Ma come si ottiene quel cambiamento “culturale, strutturale” e “duraturo” che il Papa auspica in questo documento? La base di partenza è comprendere “una volta per tutte che abbiamo bisogno e siamo debitori gli uni degli altri”. Non solo. Il Pontefice suggerisce “tre azioni” per “ridare dignità alla vita di intere popolazioni affinché si superi la crisi del debito e tutti possano ritornare a riconoscersi debitori perdonati”. In primis fa suo l’appello lanciato da Giovanni Paolo II in occasione del grande Giubileo del 2000, ovvero quello “di pensare a una consistente riduzione, se non proprio al totale condono, del debito internazionale, che pesa sul destino di molte Nazioni”.

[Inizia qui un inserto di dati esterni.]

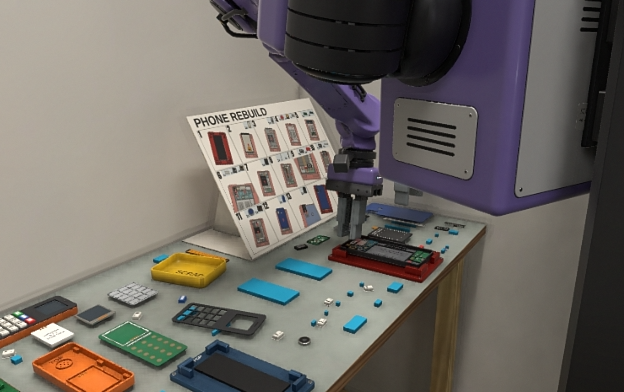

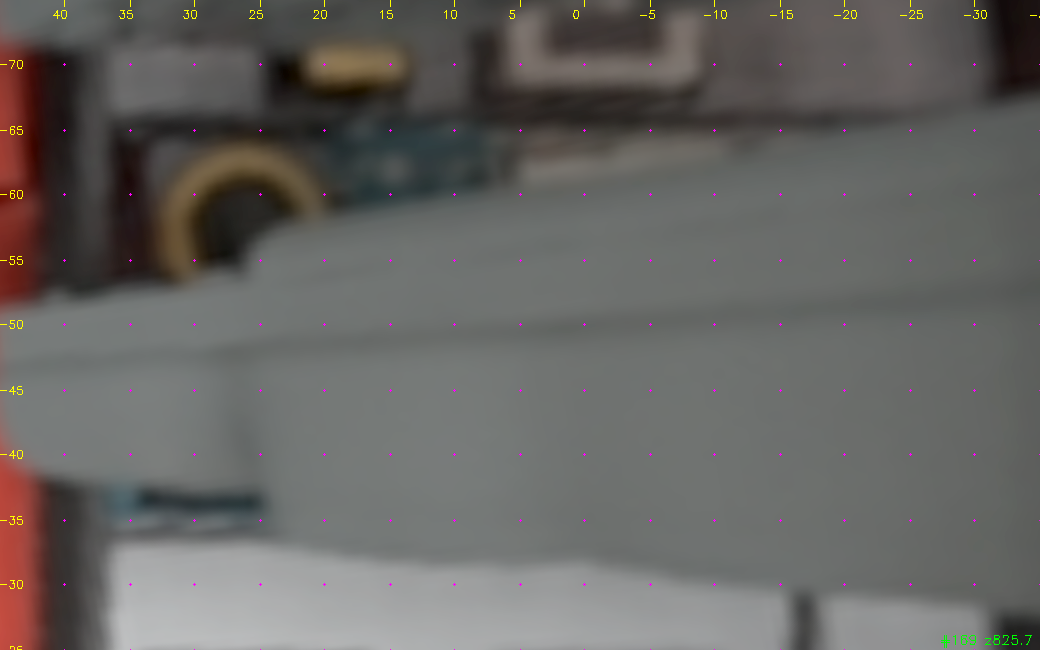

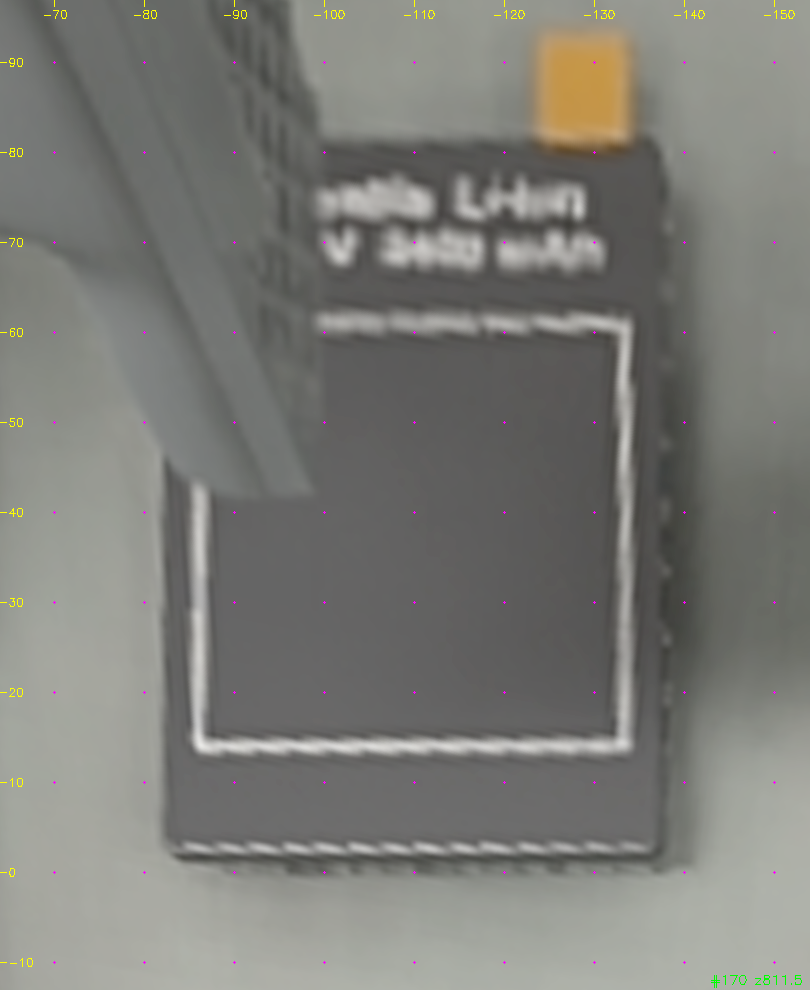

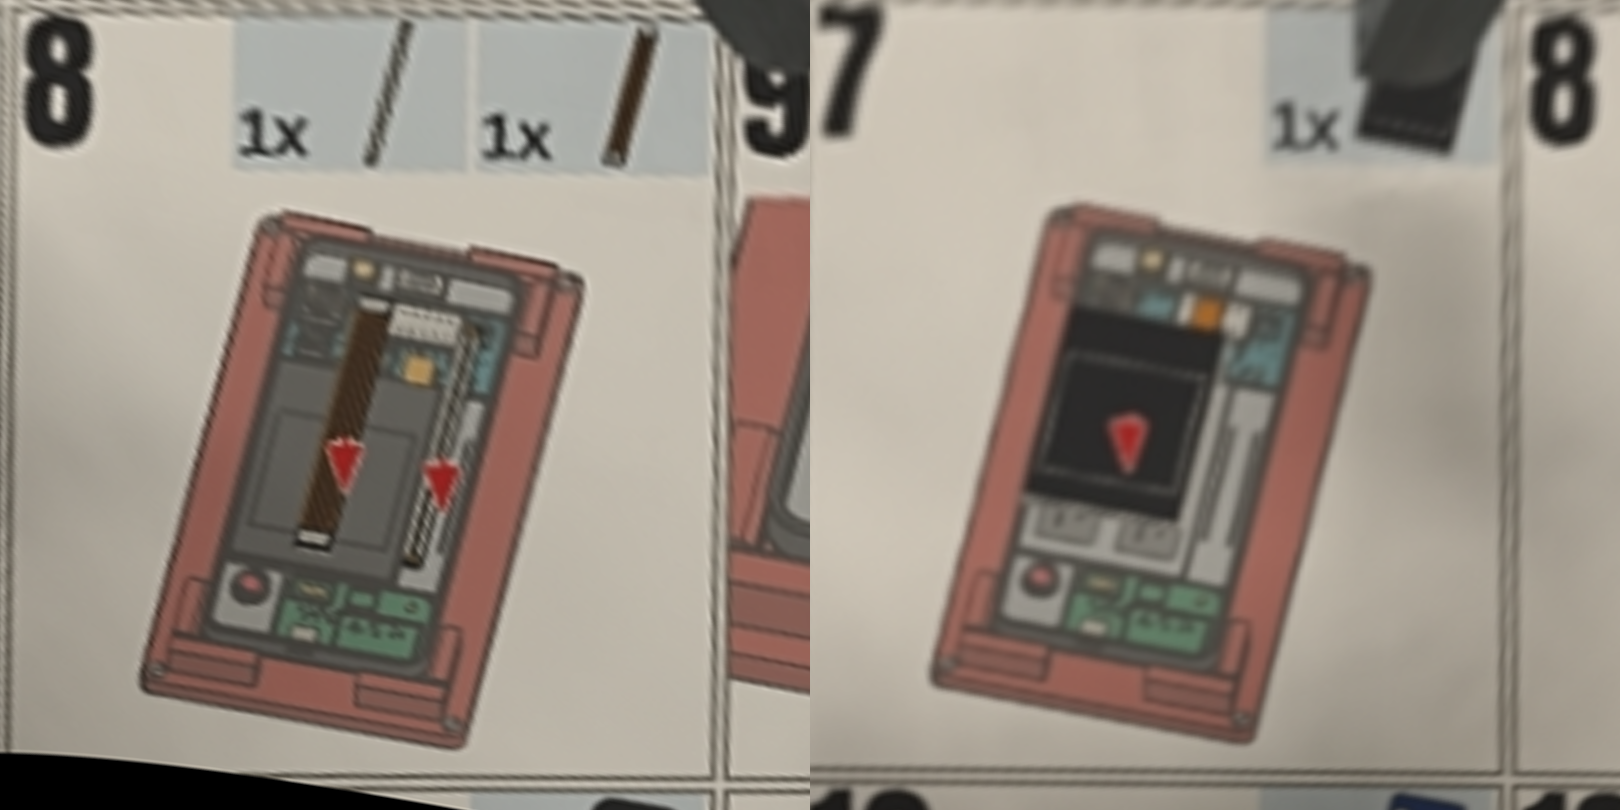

Però, avverte il Papa, “perché non si tratti di un atto isolato di beneficenza, che rischia poi di innescare nuovamente un circolo vizioso di finanziamento-debito, occorre, nello stesso tempo, lo sviluppo di una nuova architettura finanziaria, che porti alla creazione di una Carta finanziaria globale, fondata sulla solidarietà e sull’armonia tra i popoli”.

La seconda azione consiste in “un impegno fermo a promuovere il rispetto della dignità della vita umana, dal concepimento alla morte naturale. Senza speranza nella vita, infatti, è difficile che sorga nel cuore dei più giovani il desiderio di generare altre vite”. In quest’ottica, il “gesto concreto” che chiede di attuare Papa Francesco è “l’eliminazione della pena di morte in tutte le Nazioni”, un provvedimento, come scritto in “Spes non confundit”, che “annienta ogni speranza umana di perdono e di rinnovamento”.

La terza via è un appello che si rifà a quelli di Paolo VI e Benedetto XVI, ovvero quello di utilizzare “almeno una percentuale fissa del denaro impiegato negli armamenti per la costituzione di un Fondo mondiale che elimini definitivamente la fame e faciliti nei Paesi più poveri attività educative e volte a promuovere lo sviluppo sostenibile, contrastando il cambiamento climatico”.

“Dovremmo cercare di eliminare ogni pretesto che possa spingere i giovani a immaginare il proprio futuro senza speranza, oppure come attesa di vendicare il sangue dei propri cari. Il futuro è un dono per andare oltre gli errori del passato, per costruire nuovi cammini di pace”, il monito del Vescovo di Roma, che nella parte finale del messaggio ricorda come la vera pace è quella che “viene donata da Dio a un cuore disarmato”, ovvero “un cuore che non si impunta a calcolare ciò che è mio e ciò che è tuo” ma “che non esita a riconoscersi debitore nei confronti di Dio e per questo è pronto a rimettere i debiti che opprimono il prossimo”.